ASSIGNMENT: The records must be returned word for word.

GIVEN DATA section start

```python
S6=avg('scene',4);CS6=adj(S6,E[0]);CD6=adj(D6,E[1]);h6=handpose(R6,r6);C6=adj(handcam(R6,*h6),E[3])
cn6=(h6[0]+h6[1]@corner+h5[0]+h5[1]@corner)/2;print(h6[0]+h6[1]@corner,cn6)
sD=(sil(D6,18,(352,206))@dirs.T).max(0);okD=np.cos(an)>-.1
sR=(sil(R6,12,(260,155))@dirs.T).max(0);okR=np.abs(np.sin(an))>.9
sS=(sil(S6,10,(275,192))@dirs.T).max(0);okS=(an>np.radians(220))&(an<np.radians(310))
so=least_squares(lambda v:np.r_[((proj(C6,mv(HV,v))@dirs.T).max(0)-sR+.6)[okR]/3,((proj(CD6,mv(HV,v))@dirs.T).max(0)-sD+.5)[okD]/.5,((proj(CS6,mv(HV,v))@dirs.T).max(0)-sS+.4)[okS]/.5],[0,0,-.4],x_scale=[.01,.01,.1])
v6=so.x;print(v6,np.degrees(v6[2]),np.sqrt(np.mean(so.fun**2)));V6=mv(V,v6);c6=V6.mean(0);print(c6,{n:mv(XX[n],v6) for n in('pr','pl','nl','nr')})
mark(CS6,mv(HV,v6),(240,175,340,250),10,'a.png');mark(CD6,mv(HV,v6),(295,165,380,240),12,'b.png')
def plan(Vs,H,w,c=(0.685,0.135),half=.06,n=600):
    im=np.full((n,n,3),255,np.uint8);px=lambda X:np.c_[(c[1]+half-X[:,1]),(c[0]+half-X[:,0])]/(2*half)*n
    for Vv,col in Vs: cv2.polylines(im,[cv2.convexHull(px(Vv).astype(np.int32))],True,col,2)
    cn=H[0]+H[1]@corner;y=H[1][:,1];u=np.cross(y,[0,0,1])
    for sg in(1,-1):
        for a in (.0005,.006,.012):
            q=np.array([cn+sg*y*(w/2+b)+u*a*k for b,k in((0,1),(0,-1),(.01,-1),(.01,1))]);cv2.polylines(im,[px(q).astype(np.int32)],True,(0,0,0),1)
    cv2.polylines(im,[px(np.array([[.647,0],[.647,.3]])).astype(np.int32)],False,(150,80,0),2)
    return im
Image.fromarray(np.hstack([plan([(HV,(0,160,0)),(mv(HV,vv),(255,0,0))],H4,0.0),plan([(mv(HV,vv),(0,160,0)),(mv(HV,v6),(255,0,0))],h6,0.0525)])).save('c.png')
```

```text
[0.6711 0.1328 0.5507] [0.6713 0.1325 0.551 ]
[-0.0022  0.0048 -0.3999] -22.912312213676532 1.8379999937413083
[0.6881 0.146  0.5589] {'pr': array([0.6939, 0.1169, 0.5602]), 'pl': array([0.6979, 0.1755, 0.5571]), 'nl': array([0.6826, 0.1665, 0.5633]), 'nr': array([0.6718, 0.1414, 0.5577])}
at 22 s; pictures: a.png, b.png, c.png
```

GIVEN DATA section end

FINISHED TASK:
```python
S6=avg('scene',4);CS6=adj(S6,E[0]);CD6=adj(D6,E[1]);h6=handpose(R6,r6);C6=adj(handcam(R6,*h6),E[3])
cn6=(h6[0]+h6[1]@corner+h5[0]+h5[1]@corner)/2;print(h6[0]+h6[1]@corner,cn6)
sD=(sil(D6,18,(352,206))@dirs.T).max(0);okD=np.cos(an)>-.1
sR=(sil(R6,12,(260,155))@dirs.T).max(0);okR=np.abs(np.sin(an))>.9
sS=(sil(S6,10,(275,192))@dirs.T).max(0);okS=(an>np.radians(220))&(an<np.radians(310))
so=least_squares(lambda v:np.r_[((proj(C6,mv(HV,v))@dirs.T).max(0)-sR+.6)[okR]/3,((proj(CD6,mv(HV,v))@dirs.T).max(0)-sD+.5)[okD]/.5,((proj(CS6,mv(HV,v))@dirs.T).max(0)-sS+.4)[okS]/.5],[0,0,-.4],x_scale=[.01,.01,.1])
v6=so.x;print(v6,np.degrees(v6[2]),np.sqrt(np.mean(so.fun**2)));V6=mv(V,v6);c6=V6.mean(0);print(c6,{n:mv(XX[n],v6) for n in('pr','pl','nl','nr')})
mark(CS6,mv(HV,v6),(240,175,340,250),10,'a.png');mark(CD6,mv(HV,v6),(295,165,380,240),12,'b.png')
def plan(Vs,H,w,c=(0.685,0.135),half=.06,n=600):
    im=np.full((n,n,3),255,np.uint8);px=lambda X:np.c_[(c[1]+half-X[:,1]),(c[0]+half-X[:,0])]/(2*half)*n
    for Vv,col in Vs: cv2.polylines(im,[cv2.convexHull(px(Vv).astype(np.int32))],True,col,2)
    cn=H[0]+H[1]@corner;y=H[1][:,1];u=np.cross(y,[0,0,1])
    for sg in(1,-1):
        for a in (.0005,.006,.012):
            q=np.array([cn+sg*y*(w/2+b)+u*a*k for b,k in((0,1),(0,-1),(.01,-1),(.01,1))]);cv2.polylines(im,[px(q).astype(np.int32)],True,(0,0,0),1)
    cv2.polylines(im,[px(np.array([[.647,0],[.647,.3]])).astype(np.int32)],False,(150,80,0),2)
    return im
Image.fromarray(np.hstack([plan([(HV,(0,160,0)),(mv(HV,vv),(255,0,0))],H4,0.0),plan([(mv(HV,vv),(0,160,0)),(mv(HV,v6),(255,0,0))],h6,0.0525)])).save('c.png')
```

```text
[0.6711 0.1328 0.5507] [0.6713 0.1325 0.551 ]
[-0.0022  0.0048 -0.3999] -22.912312213676532 1.8379999937413083
[0.6881 0.146  0.5589] {'pr': array([0.6939, 0.1169, 0.5602]), 'pl': array([0.6979, 0.1755, 0.5571]), 'nl': array([0.6826, 0.1665, 0.5633]), 'nr': array([0.6718, 0.1414, 0.5577])}
at 22 s; pictures: a.png, b.png, c.png
```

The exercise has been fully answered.